75. Spór o pierwszeństwo (Łk 9,46-48)
Przyszła im też myśl, kto z nich jest największy. Lecz Jezus, znając myśli ich serca, wziął dziecko, postawił je przy sobie i rzekł do nich: „Kto przyjmie to dziecko w imię moje, Mnie przyjmuje; a kto Mnie przyjmie, przyjmuje Tego, który Mnie posłał. Kto bowiem jest najmniejszy wśród was wszystkich, ten jest wielki”.
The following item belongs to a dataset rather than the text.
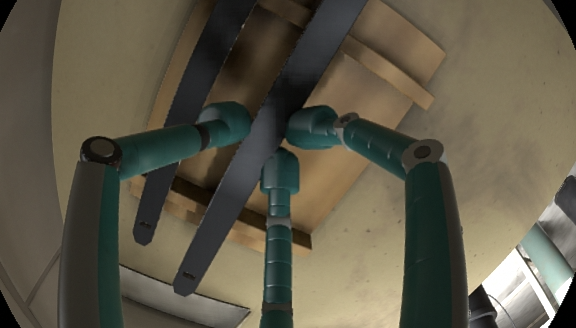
Komentarz: „Kto bowiem jest najmniejszy pośród was wszystkich, ten jest wielki”. Wielkość i małość – to pojęcia tak różnie przez nas rozumiane. Świat lansuje wielkość, natomiast małość jest uważana za coś gorszego. Mimo że od dłuższego czasu mówimy o maleńkiej drodze miłości, mimo że nazywamy siebie duszami najmniejszymi, mimo że staramy się iść za wskazaniami Bożymi na tej drodze, to jednak nadal tkwi w nas to nastawienie, by być wielkimi. Przejawia się to w różnych sytuacjach w codzienności. Ta mania wielkości bardzo nam przeszkadza, by prawdziwie być duszami najmniejszymi. Prawdą o nas jest to, że rzeczywiście jesteśmy małymi., ale nie pojmujemy swojej małości. My jej nie widzimy w pełni. My jej nie przeżywamy jako swojej, własnej, tkwiącej w nas. Natomiast nadal wychodzi z nas chęć bycia wielkimi. Na każdym kroku podkreślamy własną ważność. Na każdym kroku chcemy dochodzić swego. Zaznaczamy swoje zdanie. Włączamy się w rozmowy, by zostać zauważonym. Chcemy zaistnieć. W sytuacjach stresujących, nerwowych, bardzo często wychodzi z nas chęć pokazania swojej przewagi, ważności, mądrości, czyli swojej wielkości. W wielu sytuacjach mamy ochotę poustawiać wszystko po swojemu, według swojej mądrości.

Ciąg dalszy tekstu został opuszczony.